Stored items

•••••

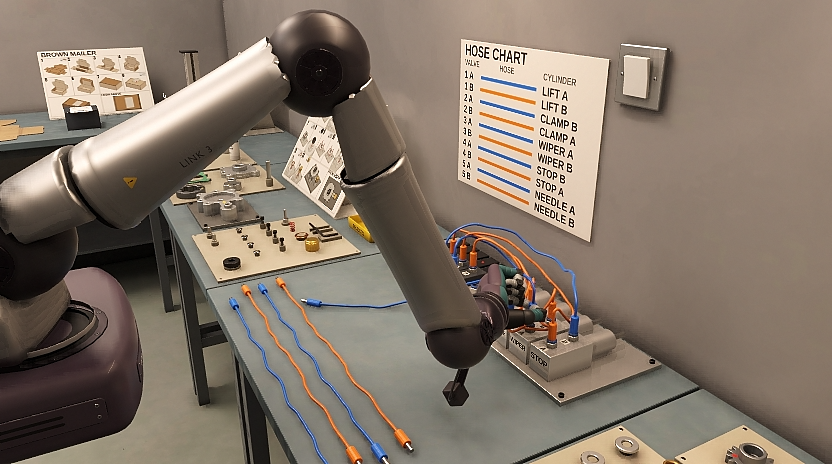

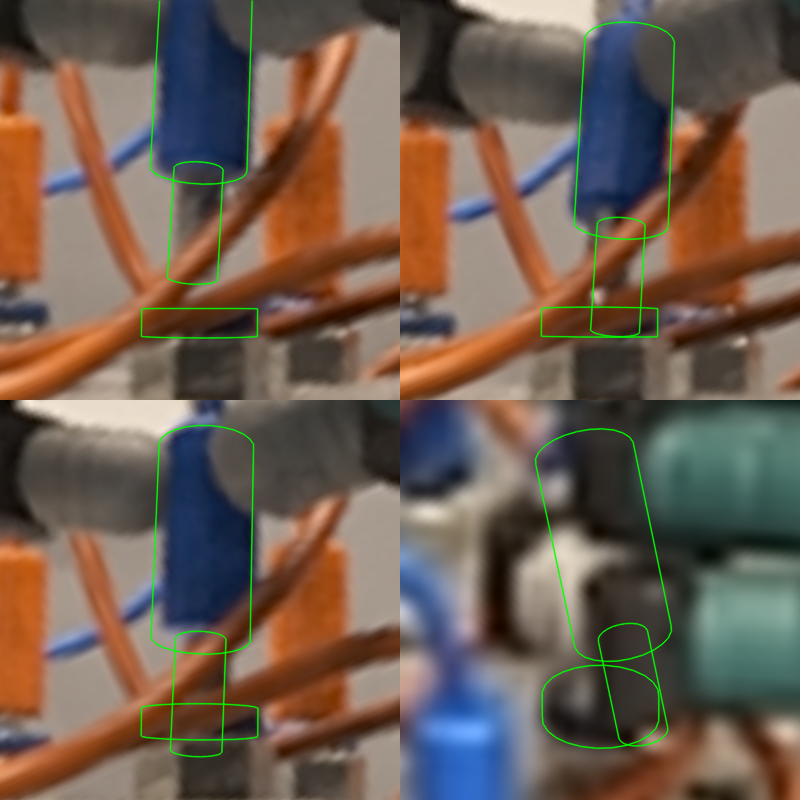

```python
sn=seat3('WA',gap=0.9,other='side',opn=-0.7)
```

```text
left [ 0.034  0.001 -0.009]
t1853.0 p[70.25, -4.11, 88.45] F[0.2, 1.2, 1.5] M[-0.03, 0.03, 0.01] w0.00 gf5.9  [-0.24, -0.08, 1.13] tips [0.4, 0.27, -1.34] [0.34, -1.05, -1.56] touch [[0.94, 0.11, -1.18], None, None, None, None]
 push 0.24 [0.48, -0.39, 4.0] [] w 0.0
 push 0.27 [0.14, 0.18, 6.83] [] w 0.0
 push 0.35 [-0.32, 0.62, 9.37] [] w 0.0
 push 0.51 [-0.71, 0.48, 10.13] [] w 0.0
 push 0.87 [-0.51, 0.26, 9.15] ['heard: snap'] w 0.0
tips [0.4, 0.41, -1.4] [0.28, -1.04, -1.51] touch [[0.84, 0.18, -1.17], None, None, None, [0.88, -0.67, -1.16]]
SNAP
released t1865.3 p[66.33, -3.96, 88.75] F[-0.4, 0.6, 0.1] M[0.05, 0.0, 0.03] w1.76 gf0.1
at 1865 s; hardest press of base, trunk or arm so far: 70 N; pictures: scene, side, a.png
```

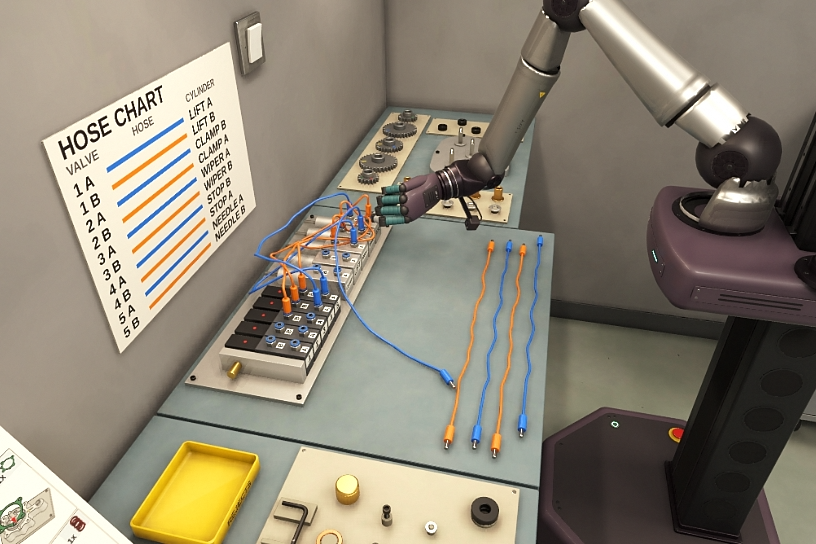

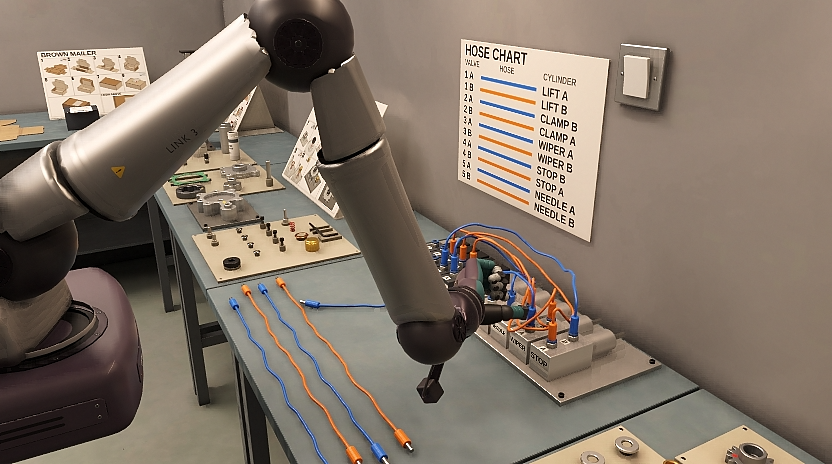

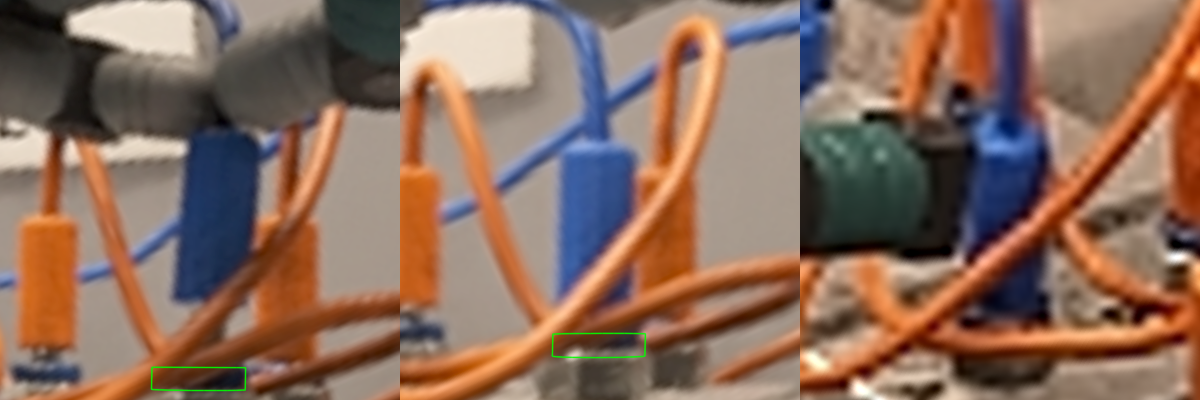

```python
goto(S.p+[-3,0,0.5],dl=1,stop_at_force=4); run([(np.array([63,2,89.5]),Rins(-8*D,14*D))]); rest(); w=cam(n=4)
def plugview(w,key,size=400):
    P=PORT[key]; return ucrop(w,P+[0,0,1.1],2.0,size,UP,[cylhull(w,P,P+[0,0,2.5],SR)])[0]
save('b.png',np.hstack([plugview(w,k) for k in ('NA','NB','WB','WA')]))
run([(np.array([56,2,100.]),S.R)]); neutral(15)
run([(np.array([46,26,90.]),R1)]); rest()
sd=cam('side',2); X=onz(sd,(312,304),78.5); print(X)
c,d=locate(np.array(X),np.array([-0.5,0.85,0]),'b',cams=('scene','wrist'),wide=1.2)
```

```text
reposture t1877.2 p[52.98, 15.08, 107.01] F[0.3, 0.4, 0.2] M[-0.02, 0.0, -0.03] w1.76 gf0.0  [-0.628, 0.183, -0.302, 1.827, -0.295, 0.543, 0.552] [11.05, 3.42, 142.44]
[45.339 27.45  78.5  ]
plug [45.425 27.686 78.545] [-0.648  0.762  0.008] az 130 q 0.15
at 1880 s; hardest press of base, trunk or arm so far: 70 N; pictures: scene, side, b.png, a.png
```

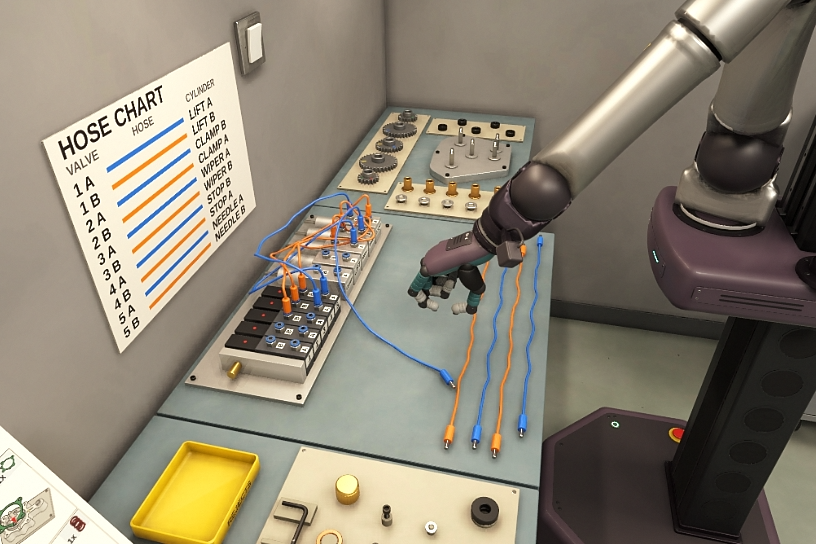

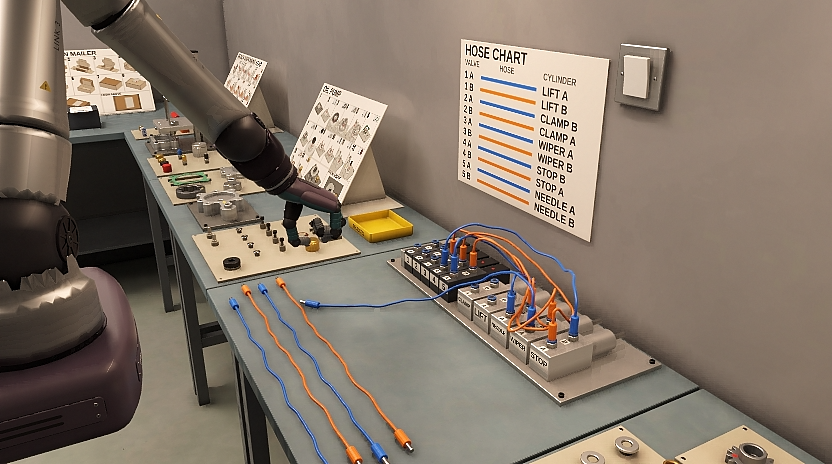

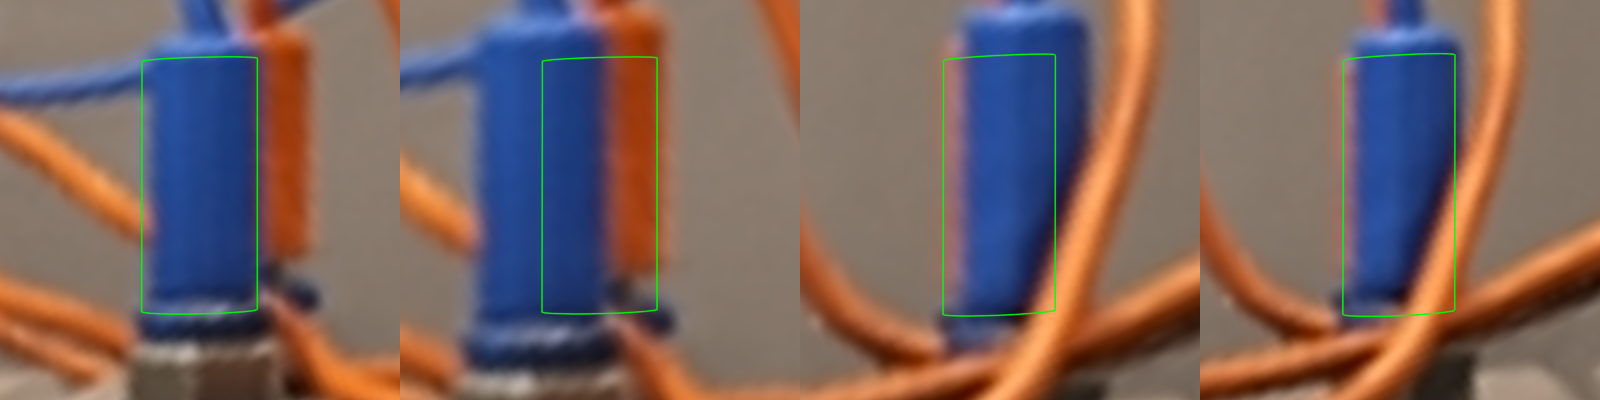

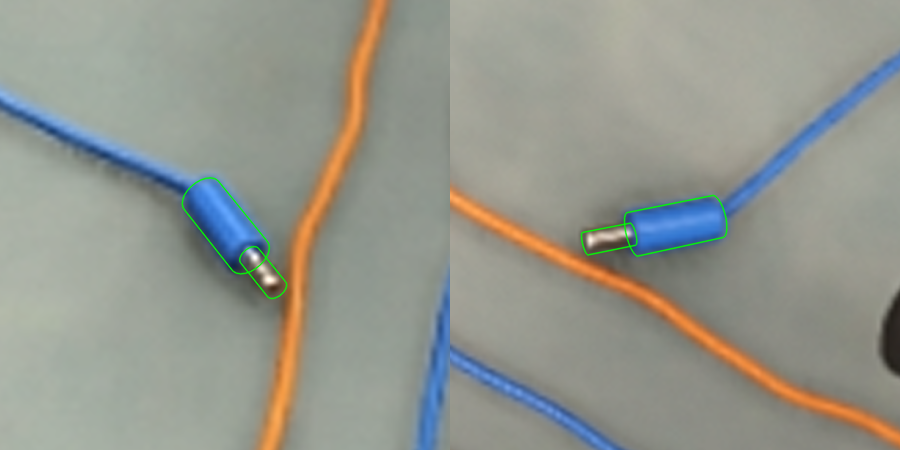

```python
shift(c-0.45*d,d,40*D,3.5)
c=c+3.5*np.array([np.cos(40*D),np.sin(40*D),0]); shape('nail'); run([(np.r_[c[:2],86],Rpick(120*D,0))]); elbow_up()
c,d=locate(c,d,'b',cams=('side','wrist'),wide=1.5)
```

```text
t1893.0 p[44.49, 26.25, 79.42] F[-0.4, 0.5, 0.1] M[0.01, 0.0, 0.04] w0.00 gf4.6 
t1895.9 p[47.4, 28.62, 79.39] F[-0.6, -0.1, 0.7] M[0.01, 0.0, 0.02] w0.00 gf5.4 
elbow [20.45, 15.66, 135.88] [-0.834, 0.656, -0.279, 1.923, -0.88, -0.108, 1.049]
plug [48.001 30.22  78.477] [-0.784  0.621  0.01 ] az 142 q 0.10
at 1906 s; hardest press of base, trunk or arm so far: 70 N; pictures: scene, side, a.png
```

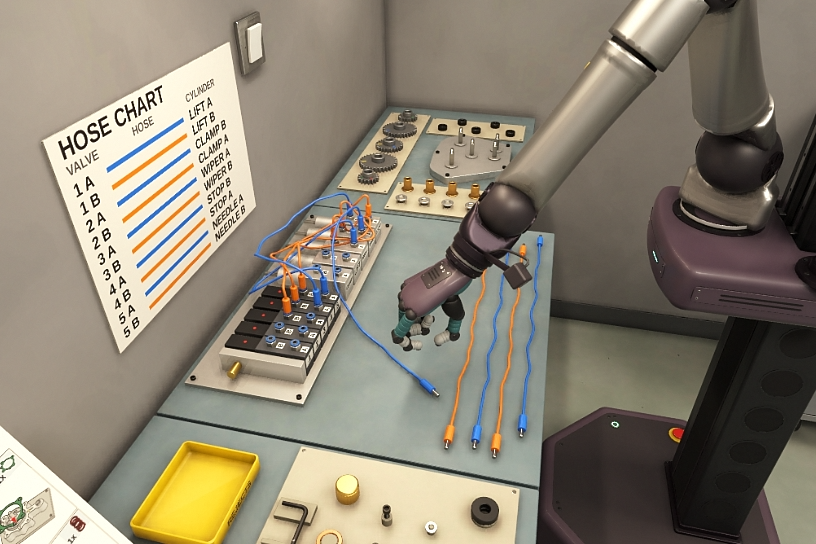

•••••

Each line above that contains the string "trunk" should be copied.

at 1865 s; hardest press of base, trunk or arm so far: 70 N; pictures: scene, side, a.png
at 1880 s; hardest press of base, trunk or arm so far: 70 N; pictures: scene, side, b.png, a.png
at 1906 s; hardest press of base, trunk or arm so far: 70 N; pictures: scene, side, a.png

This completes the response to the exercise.